The Grainger lab group in 2017

Closer inspection revealed a single section of double stranded DNA containing DNA sequences with sufficient symmetry to act as a promoter in either direction. We call these bidirectional promoters; two divergent transcription start sites share the same promoter region with symmetry at key locations. Returning to our TSS mapping dataset, we realised that this phenomenon was not specific to horizontally acquired AT-rich regions of DNA. We mapped the distances between every top strand TSS in the genome and its closest bottom strand TSS. This revealed that there are many TSS pairs separated by a short distance, which have a shared promoter with regions of symmetry. In fact, 19% of all detected E. coli TSSs were separated by 7 to 23 bp on opposite DNA strands. The associated promoters are bidirectional. We then took TSS data sets from different organisms representing a range of bacteria and archaea. Bidirectional promoters are widespread in prokaryotes and consistently arise from AT-rich promoter elements with regions of symmetry.

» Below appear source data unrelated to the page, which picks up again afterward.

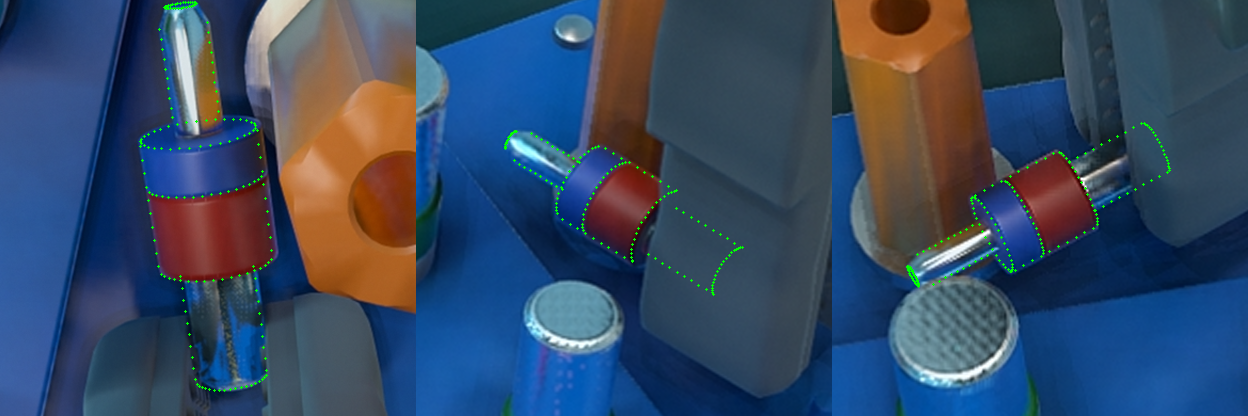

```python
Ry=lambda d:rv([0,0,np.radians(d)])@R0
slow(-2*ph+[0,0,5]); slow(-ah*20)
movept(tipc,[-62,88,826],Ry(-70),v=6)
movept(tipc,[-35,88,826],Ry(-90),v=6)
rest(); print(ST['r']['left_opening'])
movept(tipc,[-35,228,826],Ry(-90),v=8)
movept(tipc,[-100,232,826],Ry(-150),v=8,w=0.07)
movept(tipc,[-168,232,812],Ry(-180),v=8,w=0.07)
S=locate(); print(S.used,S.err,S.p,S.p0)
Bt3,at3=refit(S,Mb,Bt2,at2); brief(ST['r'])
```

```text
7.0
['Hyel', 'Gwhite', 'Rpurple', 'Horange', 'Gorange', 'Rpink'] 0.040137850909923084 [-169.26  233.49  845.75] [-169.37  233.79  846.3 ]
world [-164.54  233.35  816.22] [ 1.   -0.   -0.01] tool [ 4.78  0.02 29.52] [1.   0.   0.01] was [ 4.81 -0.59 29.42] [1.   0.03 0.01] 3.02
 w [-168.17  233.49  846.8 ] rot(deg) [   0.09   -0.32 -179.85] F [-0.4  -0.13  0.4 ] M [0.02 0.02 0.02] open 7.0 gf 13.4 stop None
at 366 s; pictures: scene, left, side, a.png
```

Bidirectional promoters have overlapping promoter elements due to sequence symmetry

We think our discovery has many interesting implications for understanding transcription regulation. For example, we are currently studying examples of bidirectional promoters positioned between divergent genes. Here, bidirectional promoters are responsible for divergent mRNAs. This creates a ‘balancing act’ between each side of the promoter, so when one side is activated the other side is repressed. This could occur because of competition for RNAP binding, as only one RNAP can bind to the promoter at a time. Activators which stabilise the RNAP in one orientation would then block RNAP binding in the opposite orientation. How transcription factors influence this process remains to be understood. Thus, bidirectional promoters likely present novel strategies for simultaneously regulating  divergent genes.